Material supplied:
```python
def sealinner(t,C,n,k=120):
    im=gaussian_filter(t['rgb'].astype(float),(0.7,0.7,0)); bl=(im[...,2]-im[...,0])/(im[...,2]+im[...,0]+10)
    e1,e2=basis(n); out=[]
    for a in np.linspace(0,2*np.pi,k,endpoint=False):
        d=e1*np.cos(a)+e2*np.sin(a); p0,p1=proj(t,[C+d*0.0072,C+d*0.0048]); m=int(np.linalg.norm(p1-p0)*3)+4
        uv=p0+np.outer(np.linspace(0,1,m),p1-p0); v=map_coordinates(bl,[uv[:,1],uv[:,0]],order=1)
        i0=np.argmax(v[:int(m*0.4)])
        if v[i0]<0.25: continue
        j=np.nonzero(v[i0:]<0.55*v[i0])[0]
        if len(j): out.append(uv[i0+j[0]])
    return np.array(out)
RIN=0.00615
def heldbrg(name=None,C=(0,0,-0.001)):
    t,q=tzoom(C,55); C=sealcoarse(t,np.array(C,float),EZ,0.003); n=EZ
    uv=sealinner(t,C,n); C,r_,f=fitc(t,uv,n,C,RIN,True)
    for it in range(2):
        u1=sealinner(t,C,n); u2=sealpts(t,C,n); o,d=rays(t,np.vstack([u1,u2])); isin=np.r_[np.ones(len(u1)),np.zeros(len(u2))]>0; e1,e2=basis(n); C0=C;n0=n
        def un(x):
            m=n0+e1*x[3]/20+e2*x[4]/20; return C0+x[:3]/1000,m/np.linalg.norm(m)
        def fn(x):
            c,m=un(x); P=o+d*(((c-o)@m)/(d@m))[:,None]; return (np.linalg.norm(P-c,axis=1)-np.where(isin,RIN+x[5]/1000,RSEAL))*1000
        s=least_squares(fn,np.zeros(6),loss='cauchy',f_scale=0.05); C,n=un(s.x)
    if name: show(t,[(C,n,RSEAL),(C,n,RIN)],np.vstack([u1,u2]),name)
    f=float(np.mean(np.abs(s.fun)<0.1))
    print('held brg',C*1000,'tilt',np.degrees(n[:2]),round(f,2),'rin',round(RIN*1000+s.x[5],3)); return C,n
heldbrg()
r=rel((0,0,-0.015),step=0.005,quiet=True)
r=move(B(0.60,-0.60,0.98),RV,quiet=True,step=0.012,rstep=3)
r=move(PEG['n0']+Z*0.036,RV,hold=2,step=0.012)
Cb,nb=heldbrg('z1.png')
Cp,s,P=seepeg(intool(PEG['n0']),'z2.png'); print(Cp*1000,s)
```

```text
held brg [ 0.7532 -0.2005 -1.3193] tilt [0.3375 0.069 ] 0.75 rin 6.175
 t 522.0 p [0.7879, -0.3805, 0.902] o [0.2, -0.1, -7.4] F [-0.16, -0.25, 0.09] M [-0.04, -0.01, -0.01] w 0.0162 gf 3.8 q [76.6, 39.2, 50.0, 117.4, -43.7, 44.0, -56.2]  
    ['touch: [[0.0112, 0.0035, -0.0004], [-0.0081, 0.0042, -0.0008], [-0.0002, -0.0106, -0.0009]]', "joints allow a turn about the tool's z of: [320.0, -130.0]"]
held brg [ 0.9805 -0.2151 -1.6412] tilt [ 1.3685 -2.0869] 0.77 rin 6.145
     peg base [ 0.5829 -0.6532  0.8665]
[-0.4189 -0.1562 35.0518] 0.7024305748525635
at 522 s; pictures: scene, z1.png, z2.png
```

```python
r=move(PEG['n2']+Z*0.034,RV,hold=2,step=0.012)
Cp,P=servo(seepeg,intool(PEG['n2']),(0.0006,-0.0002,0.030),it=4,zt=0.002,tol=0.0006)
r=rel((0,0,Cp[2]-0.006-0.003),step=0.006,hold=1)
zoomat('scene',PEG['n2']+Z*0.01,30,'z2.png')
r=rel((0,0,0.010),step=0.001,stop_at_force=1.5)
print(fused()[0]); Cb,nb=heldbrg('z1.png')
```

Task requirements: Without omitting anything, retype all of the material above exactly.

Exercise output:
```python
def sealinner(t,C,n,k=120):
    im=gaussian_filter(t['rgb'].astype(float),(0.7,0.7,0)); bl=(im[...,2]-im[...,0])/(im[...,2]+im[...,0]+10)
    e1,e2=basis(n); out=[]
    for a in np.linspace(0,2*np.pi,k,endpoint=False):
        d=e1*np.cos(a)+e2*np.sin(a); p0,p1=proj(t,[C+d*0.0072,C+d*0.0048]); m=int(np.linalg.norm(p1-p0)*3)+4
        uv=p0+np.outer(np.linspace(0,1,m),p1-p0); v=map_coordinates(bl,[uv[:,1],uv[:,0]],order=1)
        i0=np.argmax(v[:int(m*0.4)])
        if v[i0]<0.25: continue
        j=np.nonzero(v[i0:]<0.55*v[i0])[0]
        if len(j): out.append(uv[i0+j[0]])
    return np.array(out)
RIN=0.00615
def heldbrg(name=None,C=(0,0,-0.001)):
    t,q=tzoom(C,55); C=sealcoarse(t,np.array(C,float),EZ,0.003); n=EZ
    uv=sealinner(t,C,n); C,r_,f=fitc(t,uv,n,C,RIN,True)
    for it in range(2):
        u1=sealinner(t,C,n); u2=sealpts(t,C,n); o,d=rays(t,np.vstack([u1,u2])); isin=np.r_[np.ones(len(u1)),np.zeros(len(u2))]>0; e1,e2=basis(n); C0=C;n0=n
        def un(x):
            m=n0+e1*x[3]/20+e2*x[4]/20; return C0+x[:3]/1000,m/np.linalg.norm(m)
        def fn(x):
            c,m=un(x); P=o+d*(((c-o)@m)/(d@m))[:,None]; return (np.linalg.norm(P-c,axis=1)-np.where(isin,RIN+x[5]/1000,RSEAL))*1000
        s=least_squares(fn,np.zeros(6),loss='cauchy',f_scale=0.05); C,n=un(s.x)
    if name: show(t,[(C,n,RSEAL),(C,n,RIN)],np.vstack([u1,u2]),name)
    f=float(np.mean(np.abs(s.fun)<0.1))
    print('held brg',C*1000,'tilt',np.degrees(n[:2]),round(f,2),'rin',round(RIN*1000+s.x[5],3)); return C,n
heldbrg()
r=rel((0,0,-0.015),step=0.005,quiet=True)
r=move(B(0.60,-0.60,0.98),RV,quiet=True,step=0.012,rstep=3)
r=move(PEG['n0']+Z*0.036,RV,hold=2,step=0.012)
Cb,nb=heldbrg('z1.png')
Cp,s,P=seepeg(intool(PEG['n0']),'z2.png'); print(Cp*1000,s)
```

```text
held brg [ 0.7532 -0.2005 -1.3193] tilt [0.3375 0.069 ] 0.75 rin 6.175
 t 522.0 p [0.7879, -0.3805, 0.902] o [0.2, -0.1, -7.4] F [-0.16, -0.25, 0.09] M [-0.04, -0.01, -0.01] w 0.0162 gf 3.8 q [76.6, 39.2, 50.0, 117.4, -43.7, 44.0, -56.2]  
    ['touch: [[0.0112, 0.0035, -0.0004], [-0.0081, 0.0042, -0.0008], [-0.0002, -0.0106, -0.0009]]', "joints allow a turn about the tool's z of: [320.0, -130.0]"]
held brg [ 0.9805 -0.2151 -1.6412] tilt [ 1.3685 -2.0869] 0.77 rin 6.145
     peg base [ 0.5829 -0.6532  0.8665]
[-0.4189 -0.1562 35.0518] 0.7024305748525635
at 522 s; pictures: scene, z1.png, z2.png
```

```python
r=move(PEG['n2']+Z*0.034,RV,hold=2,step=0.012)
Cp,P=servo(seepeg,intool(PEG['n2']),(0.0006,-0.0002,0.030),it=4,zt=0.002,tol=0.0006)
r=rel((0,0,Cp[2]-0.006-0.003),step=0.006,hold=1)
zoomat('scene',PEG['n2']+Z*0.01,30,'z2.png')
r=rel((0,0,0.010),step=0.001,stop_at_force=1.5)
print(fused()[0]); Cb,nb=heldbrg('z1.png')
```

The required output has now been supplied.